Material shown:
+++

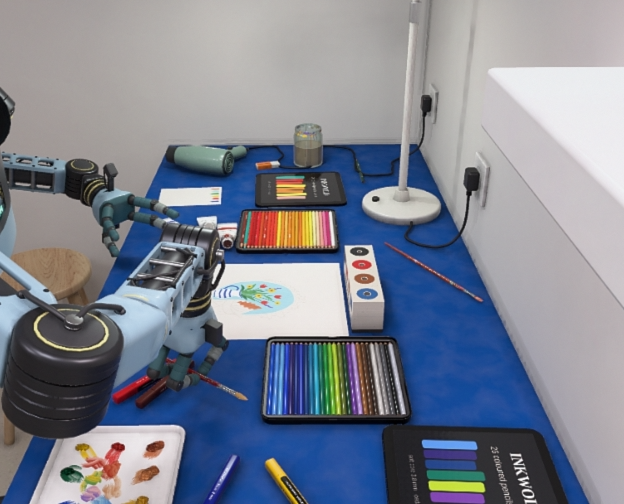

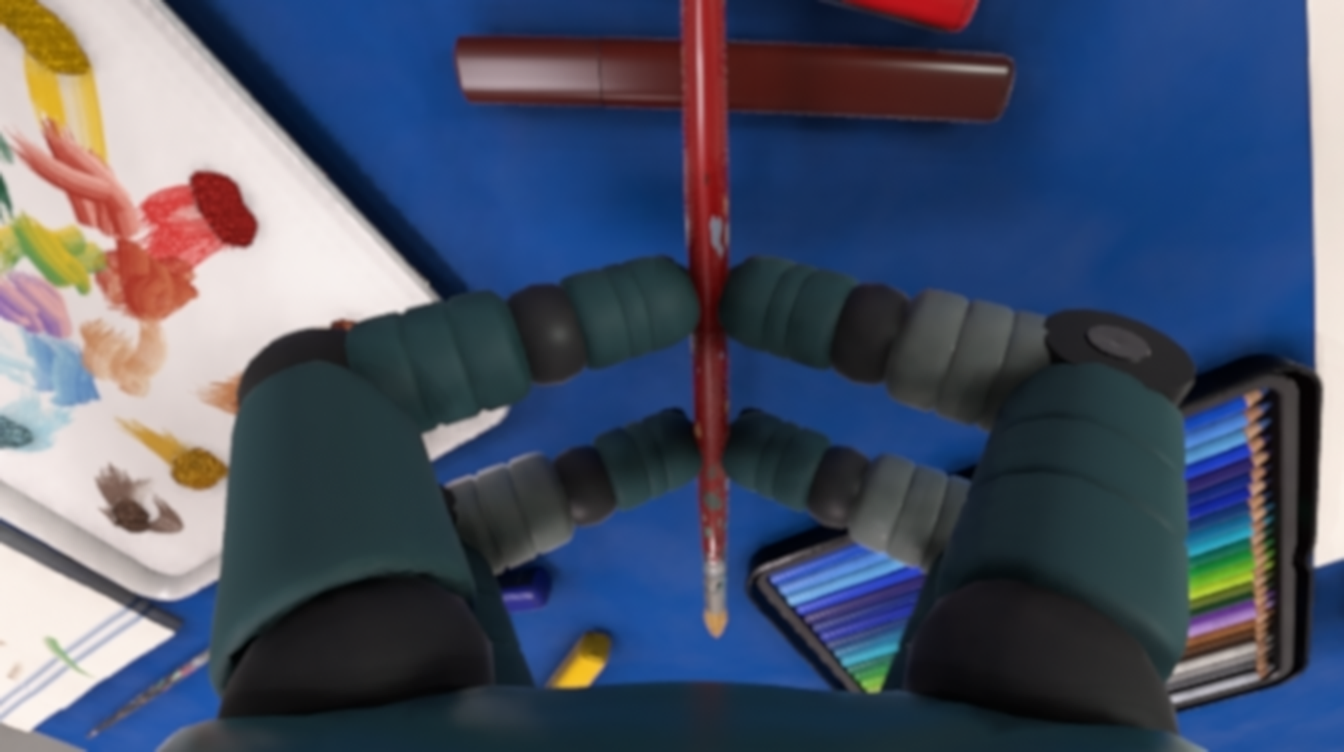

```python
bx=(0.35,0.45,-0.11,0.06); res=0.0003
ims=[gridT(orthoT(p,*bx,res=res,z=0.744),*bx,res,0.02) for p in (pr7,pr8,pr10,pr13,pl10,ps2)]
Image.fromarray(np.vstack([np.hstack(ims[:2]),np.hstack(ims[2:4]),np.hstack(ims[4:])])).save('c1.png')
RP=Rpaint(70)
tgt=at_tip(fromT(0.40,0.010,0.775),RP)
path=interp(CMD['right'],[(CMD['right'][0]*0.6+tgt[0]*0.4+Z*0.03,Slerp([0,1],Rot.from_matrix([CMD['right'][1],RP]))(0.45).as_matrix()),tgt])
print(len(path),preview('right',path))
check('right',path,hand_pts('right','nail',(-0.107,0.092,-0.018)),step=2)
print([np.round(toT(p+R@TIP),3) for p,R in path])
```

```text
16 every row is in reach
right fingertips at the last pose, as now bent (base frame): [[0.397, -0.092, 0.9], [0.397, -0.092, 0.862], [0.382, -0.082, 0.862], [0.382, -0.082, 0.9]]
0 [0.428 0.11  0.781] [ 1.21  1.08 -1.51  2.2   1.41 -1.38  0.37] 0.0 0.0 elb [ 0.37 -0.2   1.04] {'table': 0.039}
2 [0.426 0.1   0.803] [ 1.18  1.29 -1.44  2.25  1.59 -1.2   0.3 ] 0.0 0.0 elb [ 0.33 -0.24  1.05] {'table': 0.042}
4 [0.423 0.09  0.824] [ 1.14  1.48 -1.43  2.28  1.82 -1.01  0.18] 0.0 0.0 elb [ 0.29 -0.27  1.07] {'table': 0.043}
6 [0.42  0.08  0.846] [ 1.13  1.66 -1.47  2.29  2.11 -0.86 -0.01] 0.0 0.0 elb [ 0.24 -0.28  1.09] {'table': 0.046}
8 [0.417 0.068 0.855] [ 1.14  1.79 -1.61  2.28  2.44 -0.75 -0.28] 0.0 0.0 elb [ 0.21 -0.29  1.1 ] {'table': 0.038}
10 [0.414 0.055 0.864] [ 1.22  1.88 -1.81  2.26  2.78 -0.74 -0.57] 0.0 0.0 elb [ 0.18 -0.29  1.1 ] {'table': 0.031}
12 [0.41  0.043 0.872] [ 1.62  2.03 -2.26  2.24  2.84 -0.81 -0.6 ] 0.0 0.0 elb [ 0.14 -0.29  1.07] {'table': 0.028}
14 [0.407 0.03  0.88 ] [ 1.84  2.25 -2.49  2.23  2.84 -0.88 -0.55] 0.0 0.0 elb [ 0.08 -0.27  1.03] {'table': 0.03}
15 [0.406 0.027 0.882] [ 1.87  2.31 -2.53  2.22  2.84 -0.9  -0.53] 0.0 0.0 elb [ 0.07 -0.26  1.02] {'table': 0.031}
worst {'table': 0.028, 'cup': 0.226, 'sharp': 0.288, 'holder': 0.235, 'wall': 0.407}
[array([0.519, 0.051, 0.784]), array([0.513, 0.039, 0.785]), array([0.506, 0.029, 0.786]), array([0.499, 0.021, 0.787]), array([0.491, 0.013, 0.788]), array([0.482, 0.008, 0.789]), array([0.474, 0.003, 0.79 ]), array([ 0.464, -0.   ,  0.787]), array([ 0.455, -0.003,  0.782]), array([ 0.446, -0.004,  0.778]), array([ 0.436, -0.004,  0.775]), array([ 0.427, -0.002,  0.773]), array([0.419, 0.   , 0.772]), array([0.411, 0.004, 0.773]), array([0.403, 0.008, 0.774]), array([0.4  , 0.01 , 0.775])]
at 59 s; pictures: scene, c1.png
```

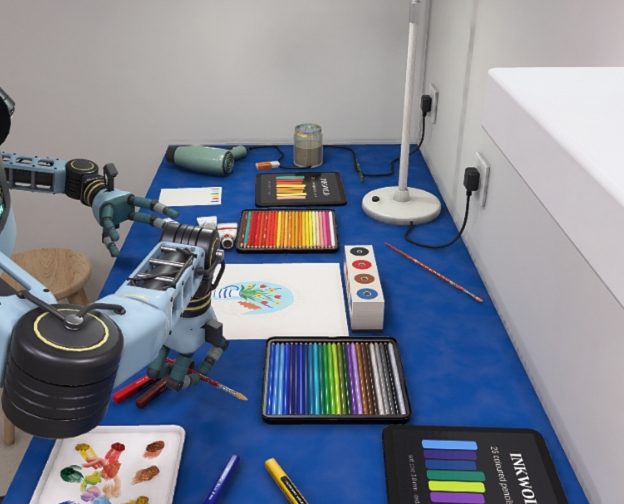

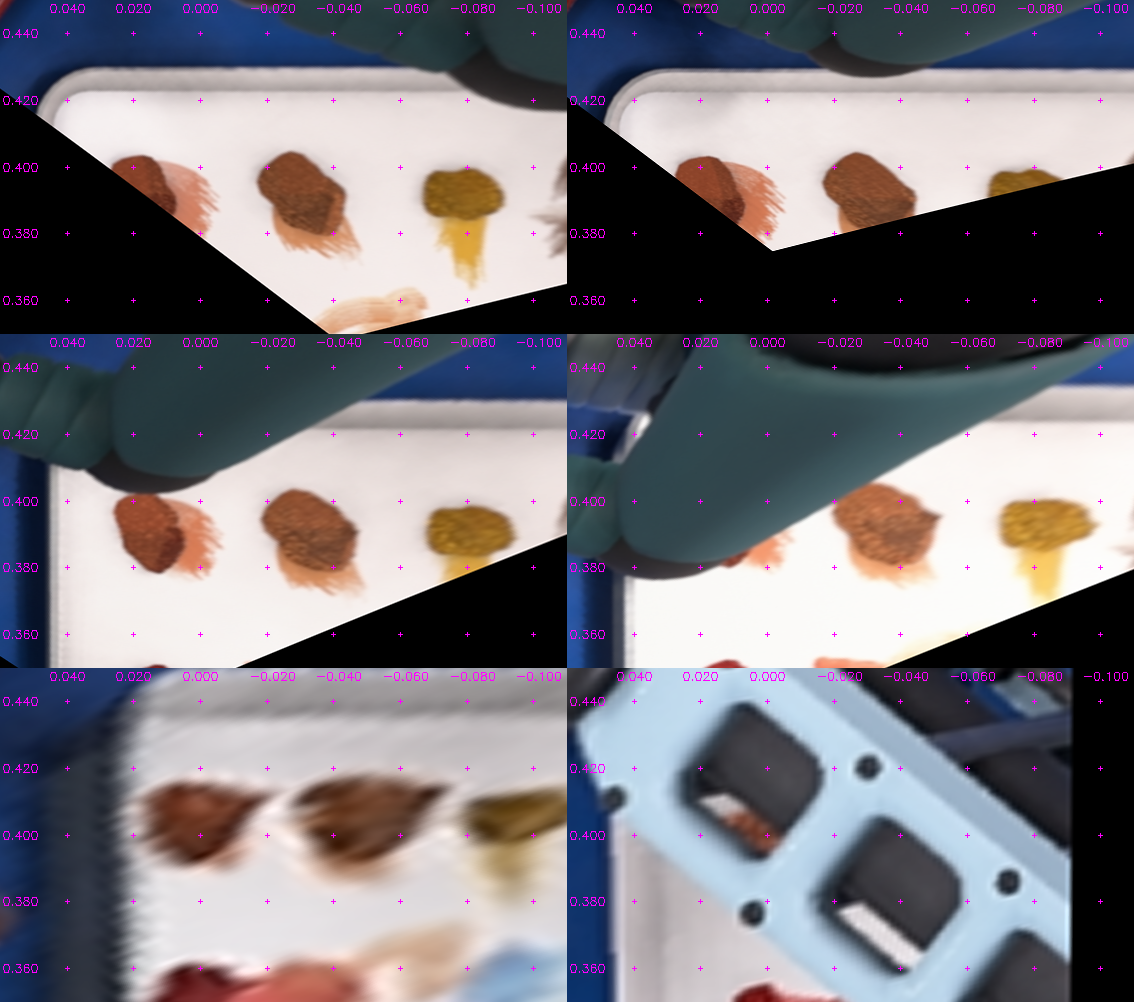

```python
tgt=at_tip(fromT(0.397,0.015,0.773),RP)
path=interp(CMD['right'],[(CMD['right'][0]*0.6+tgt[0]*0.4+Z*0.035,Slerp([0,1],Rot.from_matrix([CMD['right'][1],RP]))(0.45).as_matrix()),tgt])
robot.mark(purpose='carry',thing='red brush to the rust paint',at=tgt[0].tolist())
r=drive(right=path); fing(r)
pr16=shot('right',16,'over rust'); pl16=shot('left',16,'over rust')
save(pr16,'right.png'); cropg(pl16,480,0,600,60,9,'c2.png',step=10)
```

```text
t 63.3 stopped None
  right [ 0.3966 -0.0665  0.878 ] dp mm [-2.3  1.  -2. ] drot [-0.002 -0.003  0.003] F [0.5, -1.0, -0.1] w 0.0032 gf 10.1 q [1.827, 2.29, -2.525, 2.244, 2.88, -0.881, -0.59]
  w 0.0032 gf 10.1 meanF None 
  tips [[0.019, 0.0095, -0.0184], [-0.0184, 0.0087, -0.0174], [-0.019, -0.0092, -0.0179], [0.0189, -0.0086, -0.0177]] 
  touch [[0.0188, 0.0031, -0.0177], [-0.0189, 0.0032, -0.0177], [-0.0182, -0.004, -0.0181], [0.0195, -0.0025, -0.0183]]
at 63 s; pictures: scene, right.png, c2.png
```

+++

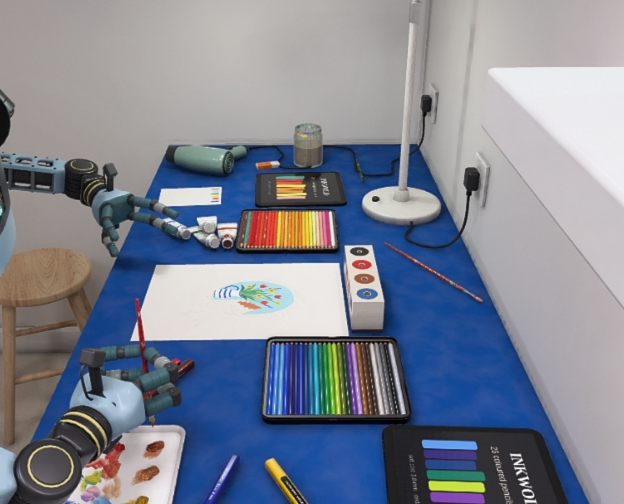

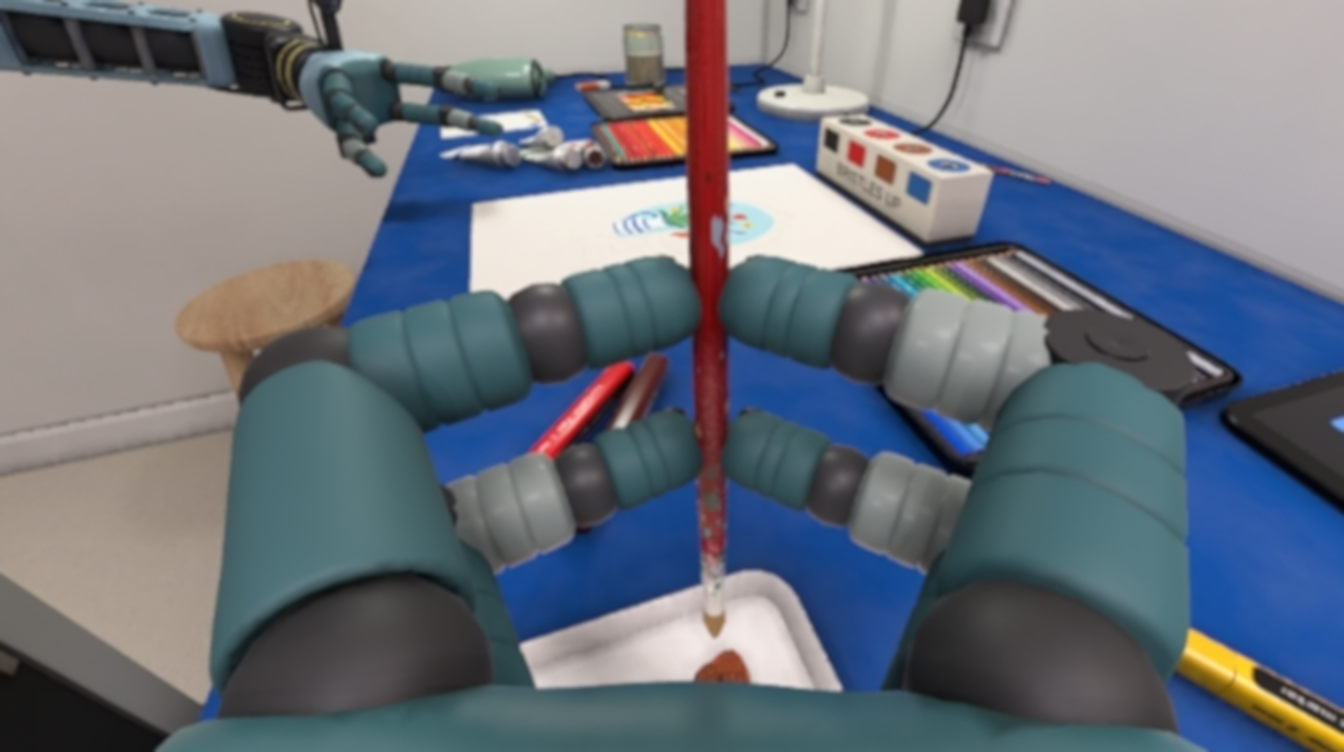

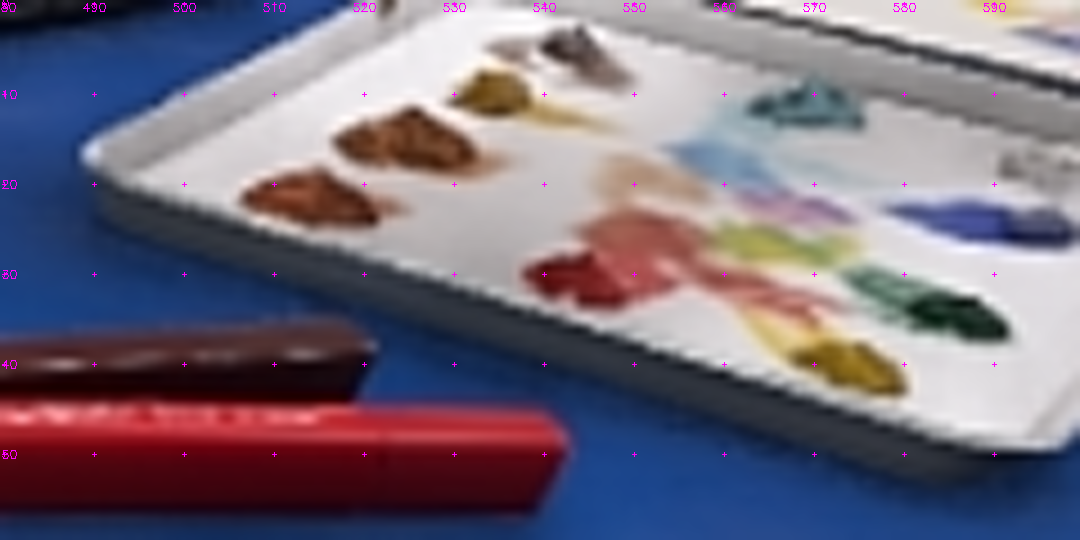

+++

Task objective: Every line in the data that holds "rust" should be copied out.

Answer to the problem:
robot.mark(purpose='carry',thing='red brush to the rust paint',at=tgt[0].tolist())
pr16=shot('right',16,'over rust'); pl16=shot('left',16,'over rust')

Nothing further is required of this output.